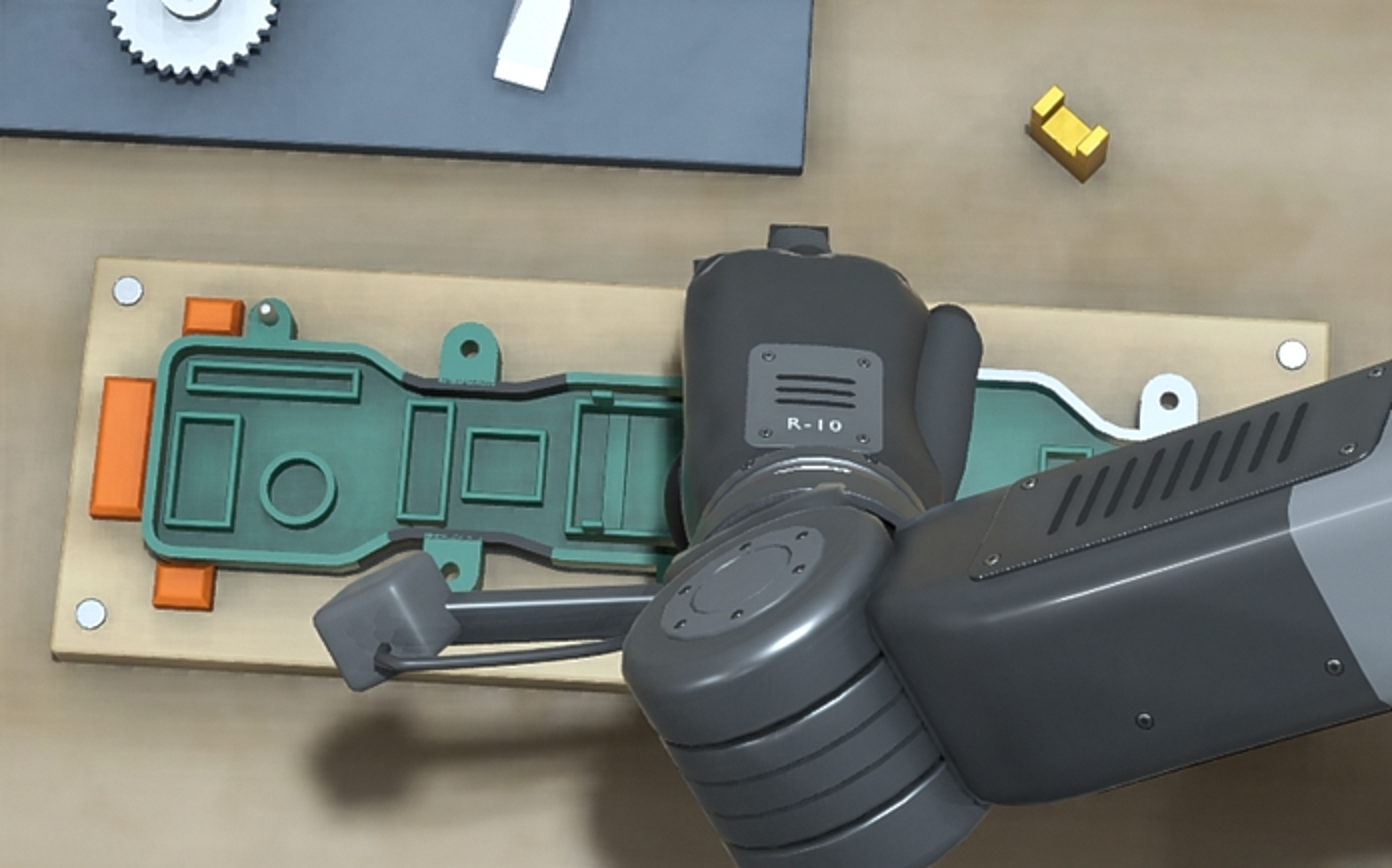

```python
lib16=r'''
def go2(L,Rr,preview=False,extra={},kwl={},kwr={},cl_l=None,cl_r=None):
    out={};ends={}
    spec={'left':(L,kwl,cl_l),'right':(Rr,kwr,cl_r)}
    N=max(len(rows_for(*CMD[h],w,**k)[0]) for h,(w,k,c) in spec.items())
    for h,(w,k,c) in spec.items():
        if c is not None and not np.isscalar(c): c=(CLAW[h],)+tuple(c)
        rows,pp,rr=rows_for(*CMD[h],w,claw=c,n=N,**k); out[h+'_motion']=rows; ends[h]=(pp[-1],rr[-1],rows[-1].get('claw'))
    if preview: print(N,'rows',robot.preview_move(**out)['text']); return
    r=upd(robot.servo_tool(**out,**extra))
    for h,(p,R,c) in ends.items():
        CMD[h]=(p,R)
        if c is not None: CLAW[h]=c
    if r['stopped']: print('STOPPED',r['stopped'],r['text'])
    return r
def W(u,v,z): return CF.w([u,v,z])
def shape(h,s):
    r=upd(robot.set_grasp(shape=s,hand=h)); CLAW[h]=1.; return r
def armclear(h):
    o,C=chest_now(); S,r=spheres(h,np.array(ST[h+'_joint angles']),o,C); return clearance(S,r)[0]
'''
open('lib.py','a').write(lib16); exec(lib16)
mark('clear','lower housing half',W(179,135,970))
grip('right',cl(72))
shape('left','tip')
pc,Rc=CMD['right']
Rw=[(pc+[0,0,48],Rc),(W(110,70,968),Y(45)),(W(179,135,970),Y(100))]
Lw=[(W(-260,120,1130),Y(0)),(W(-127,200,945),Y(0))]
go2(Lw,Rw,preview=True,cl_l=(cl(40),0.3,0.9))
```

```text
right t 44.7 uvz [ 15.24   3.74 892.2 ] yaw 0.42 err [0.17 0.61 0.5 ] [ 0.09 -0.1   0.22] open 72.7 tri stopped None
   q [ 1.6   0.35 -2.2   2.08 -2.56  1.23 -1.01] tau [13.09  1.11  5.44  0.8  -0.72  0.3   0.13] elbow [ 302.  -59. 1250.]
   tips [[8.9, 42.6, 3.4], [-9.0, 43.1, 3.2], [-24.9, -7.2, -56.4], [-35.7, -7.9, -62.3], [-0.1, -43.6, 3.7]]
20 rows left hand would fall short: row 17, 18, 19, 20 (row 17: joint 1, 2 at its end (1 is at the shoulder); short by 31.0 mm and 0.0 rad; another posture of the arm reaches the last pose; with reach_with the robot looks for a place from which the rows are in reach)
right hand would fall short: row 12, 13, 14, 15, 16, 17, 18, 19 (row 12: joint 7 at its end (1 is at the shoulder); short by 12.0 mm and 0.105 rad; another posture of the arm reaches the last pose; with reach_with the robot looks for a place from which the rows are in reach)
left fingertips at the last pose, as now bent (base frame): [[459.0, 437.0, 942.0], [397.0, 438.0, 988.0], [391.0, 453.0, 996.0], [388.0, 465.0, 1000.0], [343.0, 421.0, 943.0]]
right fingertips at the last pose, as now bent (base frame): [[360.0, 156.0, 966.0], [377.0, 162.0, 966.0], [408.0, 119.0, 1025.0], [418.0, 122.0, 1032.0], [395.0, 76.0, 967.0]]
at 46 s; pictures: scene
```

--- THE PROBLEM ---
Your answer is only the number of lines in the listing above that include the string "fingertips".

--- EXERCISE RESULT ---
2